Important SMART attributes:

  • Reallocated Sector Count = bad sectors in the past; this might have caused problems in the past but does not have to; drives replace weak sectors as a precaution which may never have caused any problems.
  • Current Pending Sector = THE MOST DANGEROUS smart attribute; this should ALWAYS BE ZERO or you have severe problems! This can be either weak electric charge with insufficient ECC correction ability -OR- it can be physical damage. Writing to this sector will solve the problem; if there was physical damage it will be realloacted by a reserve sector and the Reallocated Sector Count raw value will increase.
  • UDMA CRC Error Count = cabling errors; if this is higher than 1000 and increasing you have severe cabling problems; under 100 does not need to trigger any alarm. Technically this means the receiving end did receive a corrupted version of the data that was sent by the transmitter; the corruption was detected by CRC which means the data is NOT accepted and the request will be sent again. Unless you see very high values or it keeps increasing steadily, this usually is not a big issue.

The most reliable way to fix those I know is writing zeroes to these sectors.

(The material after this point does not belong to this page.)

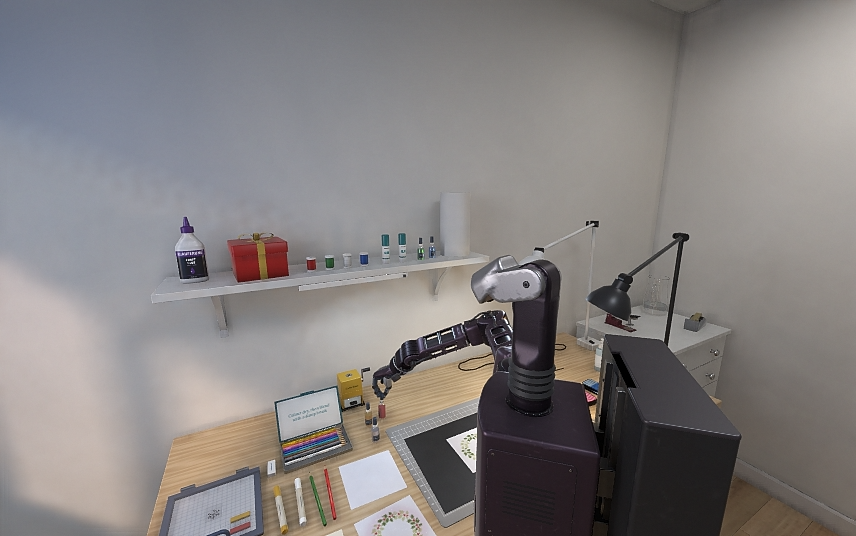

ATA secure erase may not do this. One approach is to thy the diskscan utility.

If you are brave you can try doing manually. For example on a device without useful data, you can do like (DANGEROUS, ONLY DO IF YOU UNDERSTAND WHAT YOU ARE DOING):

dd if=/dev/zero of=/dev/sdX bs=1MiB

The above will remove all data from the device irrecoverably! So make sure you select the correct device /dev/sdX. About more fine tuned approach for fixing individual sectors, check also

Handling HPA and DCO

See this superuser answer. For re-scanning the drive when HPA is changed temporarily or permanently, see this blog. In short this is how you re-scan HDD:

# you need to figure out the id from dmesg or by browsing /sys/bus/scsi/devices
echo x > /sys/bus/scsi/devices/6:0:0:0/delete
# wait a bit here as disk will spin down on delete
echo "- - -" >/sys/class/scsi_host/host6/scan

Now check dmesg for the drive detection.

Drive firmware

If you just wanted to remove a malware and you did all of the above you are still not safe. A Malware can be hiding in firmware. You have no chance to know for sure whether anything is in there and whether it is overwritten even if you re-install firmware. So to be 100% safe, you need a new drive. Wait.. do you trust your supplier 100%?